Why were these dates selected?

For accounting reasons we need to follow the announced dates so the impact will occur within the current fiscal year. We believe we have provided sufficient time for eligible individuals to obtain information from Human Resources Services and advice from their private advisors as necessary.

Where do I find the election form?

The form is available on the Human Resources web page at this link or in the main Human Resources Services Office (College Hall, Room 106).  The election form may be returned directly to Elaine Vance in College Hall, Room 115 or sent through email as a PDF attachment.

If I retire under the Voluntary Retirement Agreement can I be rehired at a later date?

You may not be rehired into a regular full-time or part-time status appointment. Temporary appointments, such as an adjunct faculty, will follow the regulations for re-employed annuitants as required by the Office of Personnel Management.

Who may I contact for more information or retirement calculations?
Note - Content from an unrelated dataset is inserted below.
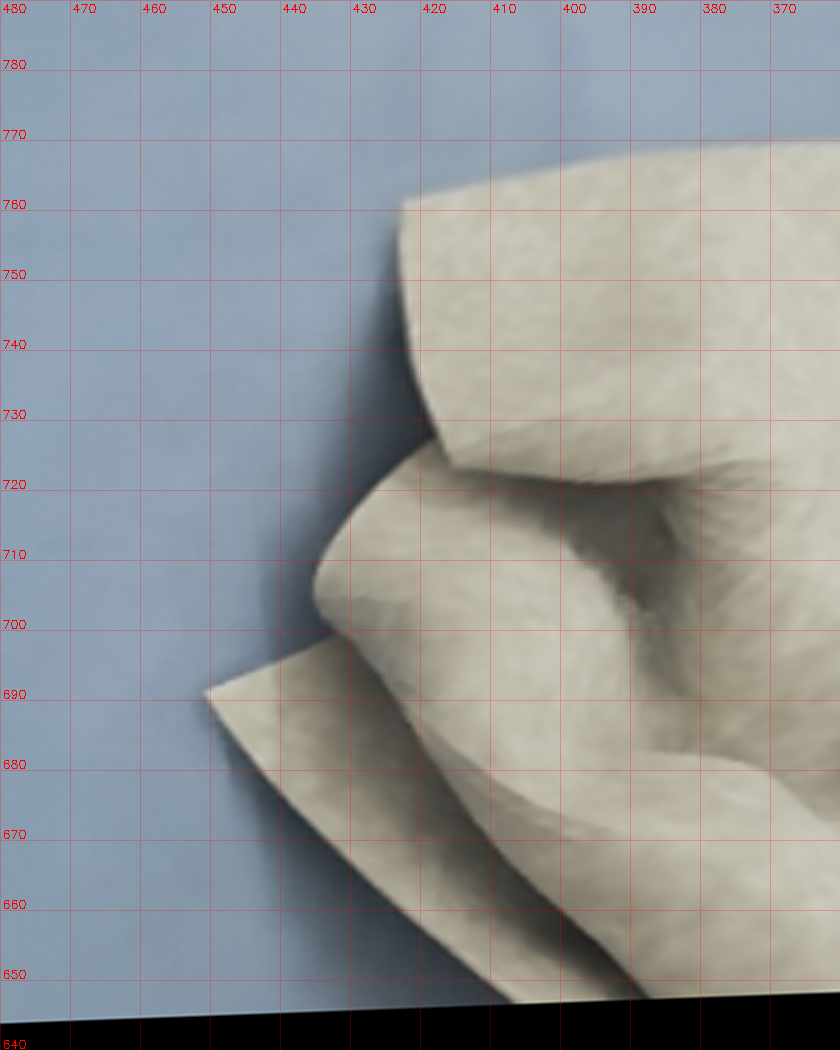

  • Christina Shen-Austin V/VP 202-250-2419
  • Agnes Muse VP 202-250-2942 or V x5111
  • Elaine Vance VP 202-250-2284 or V x5352

What happens to my annual and sick leave balance?

If you have an annual leave balance at the time of retirement, a lump sum payment (up to the allowable maximum) will be provided to you within 30 days of the retirement date. 

If you have a sick leave balance at the time of retirement, the balance will be added to your service time for the purpose of calculating your CSRS or FERS annuity.

What happens to my benefits?

Many benefits continue into retirement, others do not. It will be important for you to schedule an appointment with Human Resources Services before your retirement date, preferably 30 days in advance.

Will this program be offered again in the future?

There is no commitment to future incentive programs.